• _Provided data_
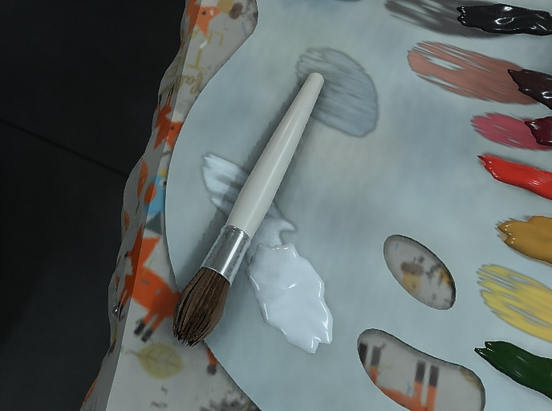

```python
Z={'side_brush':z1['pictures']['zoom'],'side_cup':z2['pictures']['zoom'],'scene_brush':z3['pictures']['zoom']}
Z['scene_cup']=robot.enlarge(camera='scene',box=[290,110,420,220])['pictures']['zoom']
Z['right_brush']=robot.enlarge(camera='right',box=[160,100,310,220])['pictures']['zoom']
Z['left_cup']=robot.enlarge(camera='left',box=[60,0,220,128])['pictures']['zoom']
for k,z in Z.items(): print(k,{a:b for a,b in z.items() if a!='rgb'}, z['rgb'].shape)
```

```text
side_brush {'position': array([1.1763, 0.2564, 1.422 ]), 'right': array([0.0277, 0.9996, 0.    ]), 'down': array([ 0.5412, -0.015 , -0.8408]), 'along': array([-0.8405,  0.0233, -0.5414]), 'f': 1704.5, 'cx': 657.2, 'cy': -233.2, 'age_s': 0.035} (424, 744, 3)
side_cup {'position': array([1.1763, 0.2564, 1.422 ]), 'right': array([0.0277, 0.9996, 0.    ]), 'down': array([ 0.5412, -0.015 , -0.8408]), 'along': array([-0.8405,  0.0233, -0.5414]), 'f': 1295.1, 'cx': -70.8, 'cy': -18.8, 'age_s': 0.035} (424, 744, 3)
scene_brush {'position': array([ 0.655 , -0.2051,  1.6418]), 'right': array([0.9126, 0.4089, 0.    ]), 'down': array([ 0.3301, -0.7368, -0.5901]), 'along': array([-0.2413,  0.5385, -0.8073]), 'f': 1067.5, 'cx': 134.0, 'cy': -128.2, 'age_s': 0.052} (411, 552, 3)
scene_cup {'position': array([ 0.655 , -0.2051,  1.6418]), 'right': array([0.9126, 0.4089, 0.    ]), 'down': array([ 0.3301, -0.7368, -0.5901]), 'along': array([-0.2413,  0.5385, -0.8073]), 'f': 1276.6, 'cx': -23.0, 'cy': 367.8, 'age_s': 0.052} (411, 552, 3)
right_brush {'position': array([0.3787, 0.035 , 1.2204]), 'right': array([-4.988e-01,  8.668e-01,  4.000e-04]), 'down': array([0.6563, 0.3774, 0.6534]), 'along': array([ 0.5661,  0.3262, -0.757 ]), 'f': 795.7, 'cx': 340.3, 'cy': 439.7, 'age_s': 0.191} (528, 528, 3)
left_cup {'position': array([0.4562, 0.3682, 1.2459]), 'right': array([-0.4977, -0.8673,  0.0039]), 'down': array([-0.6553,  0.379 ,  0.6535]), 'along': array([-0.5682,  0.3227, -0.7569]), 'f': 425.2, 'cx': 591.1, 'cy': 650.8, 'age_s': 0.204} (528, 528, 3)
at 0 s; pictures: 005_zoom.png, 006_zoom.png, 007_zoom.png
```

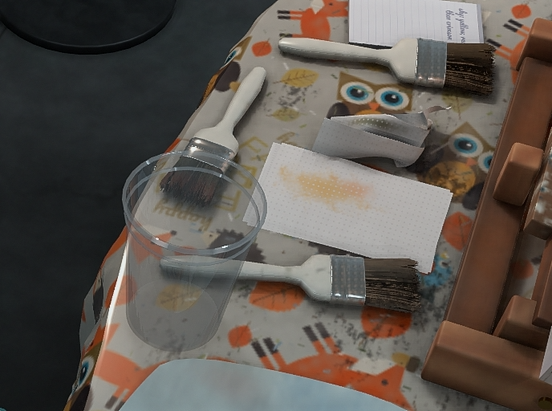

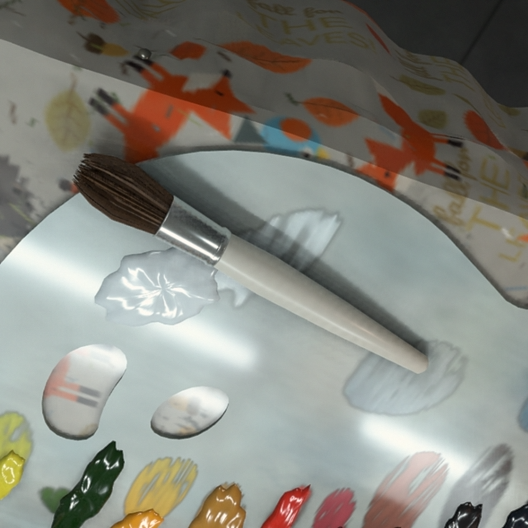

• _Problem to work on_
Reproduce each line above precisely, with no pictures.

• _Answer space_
```python
Z={'side_brush':z1['pictures']['zoom'],'side_cup':z2['pictures']['zoom'],'scene_brush':z3['pictures']['zoom']}
Z['scene_cup']=robot.enlarge(camera='scene',box=[290,110,420,220])['pictures']['zoom']
Z['right_brush']=robot.enlarge(camera='right',box=[160,100,310,220])['pictures']['zoom']
Z['left_cup']=robot.enlarge(camera='left',box=[60,0,220,128])['pictures']['zoom']
for k,z in Z.items(): print(k,{a:b for a,b in z.items() if a!='rgb'}, z['rgb'].shape)
```

```text
side_brush {'position': array([1.1763, 0.2564, 1.422 ]), 'right': array([0.0277, 0.9996, 0.    ]), 'down': array([ 0.5412, -0.015 , -0.8408]), 'along': array([-0.8405,  0.0233, -0.5414]), 'f': 1704.5, 'cx': 657.2, 'cy': -233.2, 'age_s': 0.035} (424, 744, 3)
side_cup {'position': array([1.1763, 0.2564, 1.422 ]), 'right': array([0.0277, 0.9996, 0.    ]), 'down': array([ 0.5412, -0.015 , -0.8408]), 'along': array([-0.8405,  0.0233, -0.5414]), 'f': 1295.1, 'cx': -70.8, 'cy': -18.8, 'age_s': 0.035} (424, 744, 3)
scene_brush {'position': array([ 0.655 , -0.2051,  1.6418]), 'right': array([0.9126, 0.4089, 0.    ]), 'down': array([ 0.3301, -0.7368, -0.5901]), 'along': array([-0.2413,  0.5385, -0.8073]), 'f': 1067.5, 'cx': 134.0, 'cy': -128.2, 'age_s': 0.052} (411, 552, 3)
scene_cup {'position': array([ 0.655 , -0.2051,  1.6418]), 'right': array([0.9126, 0.4089, 0.    ]), 'down': array([ 0.3301, -0.7368, -0.5901]), 'along': array([-0.2413,  0.5385, -0.8073]), 'f': 1276.6, 'cx': -23.0, 'cy': 367.8, 'age_s': 0.052} (411, 552, 3)
right_brush {'position': array([0.3787, 0.035 , 1.2204]), 'right': array([-4.988e-01,  8.668e-01,  4.000e-04]), 'down': array([0.6563, 0.3774, 0.6534]), 'along': array([ 0.5661,  0.3262, -0.757 ]), 'f': 795.7, 'cx': 340.3, 'cy': 439.7, 'age_s': 0.191} (528, 528, 3)
left_cup {'position': array([0.4562, 0.3682, 1.2459]), 'right': array([-0.4977, -0.8673,  0.0039]), 'down': array([-0.6553,  0.379 ,  0.6535]), 'along': array([-0.5682,  0.3227, -0.7569]), 'f': 425.2, 'cx': 591.1, 'cy': 650.8, 'age_s': 0.204} (528, 528, 3)
at 0 s; pictures: 005_zoom.png, 006_zoom.png, 007_zoom.png
```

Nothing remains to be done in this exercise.